Here is a greedy approach that achieves the desired labeling.

- Create the graph by enumerating all possible unique arrangements of pool balls and adding an edge between each pair that are one move apart.
- Label the target vertex “0”. Then set $i=0$ and:
- For each vertex with label $i$, visit all of its neighbors. For each of those neighbors that is currently unlabeled, assign it the label $i+1$.
- Set $i\mapsto i+1$ and repeat from Step 3 until all vertices in the graph have been labeled.

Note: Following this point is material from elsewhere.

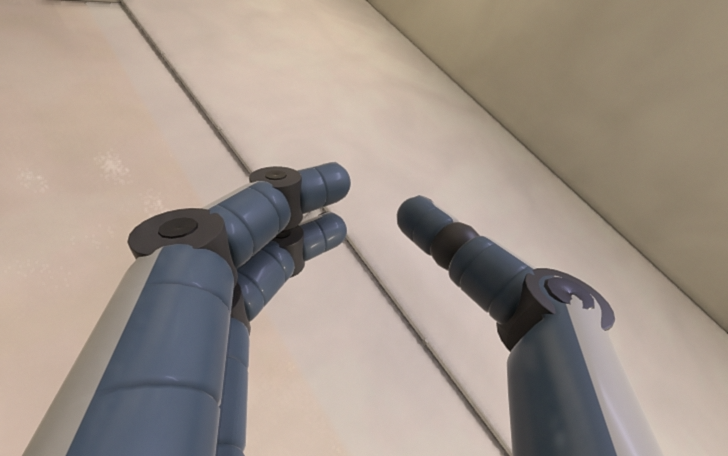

Now that all vertices have been labeled, the vertices with maximal label correspond to those that require the most moves to be reached. In order to reconstruct the path back to the target vertex, we go in reverse order:

- Call the maximum label $d$. Then pick any vertex with label $d$. Call this the “current vertex”. Set $i=d$ and repeat:
- Enumerate the neighbors of the current vertex and pick any of them that has label $i-1$.
- Add the newly chosen vertex to the path and set it to be the new current vertex.
- Set $i\mapsto i-1$ and repeat from Step 2 until we reach $i=0$.

And it’s as simple as that! Note that we *must* do the second sequence in reverse. If we try to start from the target and work our way towards one of maximum-label vertices, there is no guarantee that we’ll be able to pick a valid max-length path because some paths will end in dead ends (they will not be max-length). When we work in reverse, however, all paths with decreasing labels must find their way back to the target because of how the labeling was constructed.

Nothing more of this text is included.